The disgraced fabulists at far-left Rolling Stone are practicing the only form of “accepted” racism in America — denigrating, shaming, and belittling black people who openly support Republicans.

“Fivio Foreign and Kodak Black Should Take This Awful Trump Endorsement Off Streaming,” reads the headline.

Fivio Foreign and Kodak Black are both black and are guilty of nothing more than releasing “ONBOA47RD,” a Trump endorsement song with lyrics like: “I ain’t even see this many Black people freed during the Obama days/Told her she can have anything she want, just not my Donald chain.” Then there’s “I look at the gang, and I pledge the allegiance/So we’re all Donald’s secret.”

You see, Democrats haven’t changed one bit since they launched the Ku Klux Klan and the Jim Crow South.

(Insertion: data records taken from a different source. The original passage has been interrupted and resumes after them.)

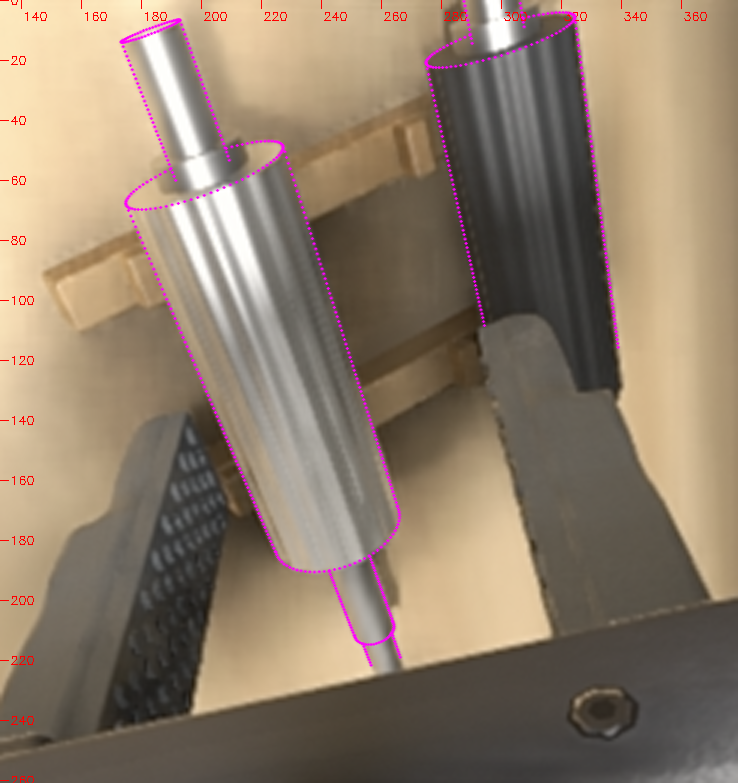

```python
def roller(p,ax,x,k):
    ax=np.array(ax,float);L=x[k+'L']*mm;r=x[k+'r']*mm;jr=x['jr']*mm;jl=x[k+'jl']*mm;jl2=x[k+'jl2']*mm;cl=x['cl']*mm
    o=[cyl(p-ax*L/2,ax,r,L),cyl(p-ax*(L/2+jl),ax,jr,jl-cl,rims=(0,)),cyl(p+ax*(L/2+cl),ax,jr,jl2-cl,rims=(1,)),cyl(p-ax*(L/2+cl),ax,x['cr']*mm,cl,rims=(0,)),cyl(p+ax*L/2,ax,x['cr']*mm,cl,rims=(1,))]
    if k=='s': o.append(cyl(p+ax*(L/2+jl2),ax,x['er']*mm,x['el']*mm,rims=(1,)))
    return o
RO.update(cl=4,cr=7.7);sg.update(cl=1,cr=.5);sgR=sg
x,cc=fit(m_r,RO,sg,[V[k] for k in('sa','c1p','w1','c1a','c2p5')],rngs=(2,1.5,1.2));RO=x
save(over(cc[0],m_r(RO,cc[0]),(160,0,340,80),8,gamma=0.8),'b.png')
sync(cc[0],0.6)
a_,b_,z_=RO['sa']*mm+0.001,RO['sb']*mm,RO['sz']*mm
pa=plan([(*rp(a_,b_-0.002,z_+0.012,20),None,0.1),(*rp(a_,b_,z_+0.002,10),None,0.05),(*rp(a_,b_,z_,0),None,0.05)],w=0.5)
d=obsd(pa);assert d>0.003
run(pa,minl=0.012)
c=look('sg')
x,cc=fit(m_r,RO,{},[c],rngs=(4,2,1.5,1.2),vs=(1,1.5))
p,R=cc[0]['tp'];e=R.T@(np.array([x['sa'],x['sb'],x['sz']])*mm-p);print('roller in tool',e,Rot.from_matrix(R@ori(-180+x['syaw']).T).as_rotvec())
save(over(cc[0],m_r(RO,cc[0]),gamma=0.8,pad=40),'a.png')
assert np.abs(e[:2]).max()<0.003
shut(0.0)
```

Back then, black people were terrorized, denigrated, and destroyed for two sins: 1) thinking for themselves and 2) threatening Democrat political power.

It’s the same today. The only change is in the methods employed to terrorize, denigrate, and destroy.

Today, black people who think for themselves and threaten Democrat power are accused of not being truly black, of betraying their “own people,” and of being selfish, crazy, and ignorant sellouts. This fascist Rolling Stone hit-piece is a perfect example of that:

Ignorant and selfish: “From top to bottom, the song is a sum of bad decisions. The title is horrendous, as it’d seem like a desperate clout chase would be spelled in an easy-to-find format.”

Ignorant: “Trump goes viral multiple times a week with lies and incendiary statements about marginalized communities, yet [the rappers] didn’t choose clips that demonstrate why he’s such a divisive figure[.]”

Sellout: “It feels apropos for the modern mainstream rap sphere that the only political point proposed in the song, by Kodak, is wrong; Obama granted clemency to 1,927 people, while Trump did so for just 237.” Rolling Stone, naturally, fails to mention that Trump did what Obama didn’t: signed criminal justice reform into law.

Selfish: “Unfortunately, those pardons may be why Kay Flock, Sheff G, and Sleepy Hallow, who are all facing cases, have recently endorsed Trump. Even with the latter involved in a state case that Trump can’t pardon them from, they may feel he could do something for them.”

Sellout: “Trump plans to cut federal funding to any school teaching ‘critical race theory,’ push broken-windows policies like ‘stop and frisk’ (which don’t address the root cause of crime), and push for the death penalty for drug dealers.”

Sellout: Trump’s “policies want to take us back to that white-supremacist past while his rich cronies make hand over fist. Maybe Fivio and Kodak wish to be the Black faces of that cohort, at the expense of millions of people who look like them.”

We all know the truth…

As president, Trump brought black unemployment down to record lows. Trump closed the gap between black and white unemployment to the smallest on record. As I mentioned before, after two decades of Democrat lip service, Trump signed criminal justice reform into law. Trump worked with Sen. Tim Scott (R-SC) to create enterprise zones. Trump saved HBCUs (historically black colleges). Trump wants to give black parents (and all parents) vouchers to attend the same private schools rich people (and many public school teachers) send their children to.

We all know the truth…

Kamala Harris threw black people in prison for smoking pot. Kamala Harris laughed at a black man she wrongfully imprisoned. Kamala Harris opposes the vouchers that would free poor, black kids from failed government-run schools.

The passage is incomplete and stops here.